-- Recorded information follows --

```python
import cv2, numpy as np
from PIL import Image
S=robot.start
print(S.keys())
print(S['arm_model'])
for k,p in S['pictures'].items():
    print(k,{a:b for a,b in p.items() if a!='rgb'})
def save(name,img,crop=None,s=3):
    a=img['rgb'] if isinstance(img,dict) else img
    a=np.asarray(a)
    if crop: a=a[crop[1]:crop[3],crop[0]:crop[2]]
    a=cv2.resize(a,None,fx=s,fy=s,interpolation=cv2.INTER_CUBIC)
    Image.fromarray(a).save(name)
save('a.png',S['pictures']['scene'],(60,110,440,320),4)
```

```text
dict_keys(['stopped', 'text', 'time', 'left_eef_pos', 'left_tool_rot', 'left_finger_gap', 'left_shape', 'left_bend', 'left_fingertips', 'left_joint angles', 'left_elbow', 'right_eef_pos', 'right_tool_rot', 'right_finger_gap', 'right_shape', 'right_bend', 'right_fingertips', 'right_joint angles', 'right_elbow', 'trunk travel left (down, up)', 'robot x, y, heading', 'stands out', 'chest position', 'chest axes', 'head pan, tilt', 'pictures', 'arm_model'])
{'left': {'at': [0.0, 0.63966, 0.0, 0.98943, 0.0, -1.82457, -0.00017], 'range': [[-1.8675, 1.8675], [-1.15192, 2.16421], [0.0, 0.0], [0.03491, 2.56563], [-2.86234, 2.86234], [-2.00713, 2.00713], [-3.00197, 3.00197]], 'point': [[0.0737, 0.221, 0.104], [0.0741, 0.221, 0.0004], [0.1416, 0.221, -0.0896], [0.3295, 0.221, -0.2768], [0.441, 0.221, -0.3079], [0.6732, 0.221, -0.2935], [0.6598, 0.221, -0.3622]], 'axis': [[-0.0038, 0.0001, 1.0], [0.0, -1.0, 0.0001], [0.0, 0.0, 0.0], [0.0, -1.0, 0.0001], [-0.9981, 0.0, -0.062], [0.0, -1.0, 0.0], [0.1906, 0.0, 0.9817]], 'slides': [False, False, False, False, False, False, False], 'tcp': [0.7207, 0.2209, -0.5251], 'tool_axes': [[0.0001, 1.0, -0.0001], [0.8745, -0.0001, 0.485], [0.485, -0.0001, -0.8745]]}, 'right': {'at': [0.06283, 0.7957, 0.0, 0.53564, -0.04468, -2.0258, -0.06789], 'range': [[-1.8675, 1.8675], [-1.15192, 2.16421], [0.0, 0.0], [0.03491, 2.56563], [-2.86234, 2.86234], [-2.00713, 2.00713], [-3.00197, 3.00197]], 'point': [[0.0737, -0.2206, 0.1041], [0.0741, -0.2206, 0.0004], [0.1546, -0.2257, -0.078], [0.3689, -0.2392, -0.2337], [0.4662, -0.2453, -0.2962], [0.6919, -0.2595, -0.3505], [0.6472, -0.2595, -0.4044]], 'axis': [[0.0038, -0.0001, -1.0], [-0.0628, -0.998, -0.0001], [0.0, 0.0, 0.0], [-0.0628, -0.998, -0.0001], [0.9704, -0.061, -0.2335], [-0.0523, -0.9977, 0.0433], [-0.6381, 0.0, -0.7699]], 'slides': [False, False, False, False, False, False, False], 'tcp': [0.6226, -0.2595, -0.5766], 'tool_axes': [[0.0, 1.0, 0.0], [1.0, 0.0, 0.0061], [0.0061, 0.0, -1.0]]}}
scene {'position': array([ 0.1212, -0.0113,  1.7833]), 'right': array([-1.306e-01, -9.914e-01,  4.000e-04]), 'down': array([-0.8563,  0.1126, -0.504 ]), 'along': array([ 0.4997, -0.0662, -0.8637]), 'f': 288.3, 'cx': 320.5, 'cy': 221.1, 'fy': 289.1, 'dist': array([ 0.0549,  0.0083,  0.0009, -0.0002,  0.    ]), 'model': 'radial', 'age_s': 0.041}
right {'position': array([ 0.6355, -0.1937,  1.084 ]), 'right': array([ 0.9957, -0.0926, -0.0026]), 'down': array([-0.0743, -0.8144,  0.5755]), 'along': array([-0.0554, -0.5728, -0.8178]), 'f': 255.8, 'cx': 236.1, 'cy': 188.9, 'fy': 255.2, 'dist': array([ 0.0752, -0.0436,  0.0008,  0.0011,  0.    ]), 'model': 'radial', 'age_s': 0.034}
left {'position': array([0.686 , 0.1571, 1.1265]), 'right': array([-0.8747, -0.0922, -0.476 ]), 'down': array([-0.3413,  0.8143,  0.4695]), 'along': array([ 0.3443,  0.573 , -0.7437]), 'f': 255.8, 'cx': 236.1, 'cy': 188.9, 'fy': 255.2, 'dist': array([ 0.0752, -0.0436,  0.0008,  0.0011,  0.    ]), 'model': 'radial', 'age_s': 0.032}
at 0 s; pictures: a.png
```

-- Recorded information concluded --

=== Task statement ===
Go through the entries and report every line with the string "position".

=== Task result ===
dict_keys(['stopped', 'text', 'time', 'left_eef_pos', 'left_tool_rot', 'left_finger_gap', 'left_shape', 'left_bend', 'left_fingertips', 'left_joint angles', 'left_elbow', 'right_eef_pos', 'right_tool_rot', 'right_finger_gap', 'right_shape', 'right_bend', 'right_fingertips', 'right_joint angles', 'right_elbow', 'trunk travel left (down, up)', 'robot x, y, heading', 'stands out', 'chest position', 'chest axes', 'head pan, tilt', 'pictures', 'arm_model'])
scene {'position': array([ 0.1212, -0.0113,  1.7833]), 'right': array([-1.306e-01, -9.914e-01,  4.000e-04]), 'down': array([-0.8563,  0.1126, -0.504 ]), 'along': array([ 0.4997, -0.0662, -0.8637]), 'f': 288.3, 'cx': 320.5, 'cy': 221.1, 'fy': 289.1, 'dist': array([ 0.0549,  0.0083,  0.0009, -0.0002,  0.    ]), 'model': 'radial', 'age_s': 0.041}
right {'position': array([ 0.6355, -0.1937,  1.084 ]), 'right': array([ 0.9957, -0.0926, -0.0026]), 'down': array([-0.0743, -0.8144,  0.5755]), 'along': array([-0.0554, -0.5728, -0.8178]), 'f': 255.8, 'cx': 236.1, 'cy': 188.9, 'fy': 255.2, 'dist': array([ 0.0752, -0.0436,  0.0008,  0.0011,  0.    ]), 'model': 'radial', 'age_s': 0.034}
left {'position': array([0.686 , 0.1571, 1.1265]), 'right': array([-0.8747, -0.0922, -0.476 ]), 'down': array([-0.3413,  0.8143,  0.4695]), 'along': array([ 0.3443,  0.573 , -0.7437]), 'f': 255.8, 'cx': 236.1, 'cy': 188.9, 'fy': 255.2, 'dist': array([ 0.0752, -0.0436,  0.0008,  0.0011,  0.    ]), 'model': 'radial', 'age_s': 0.032}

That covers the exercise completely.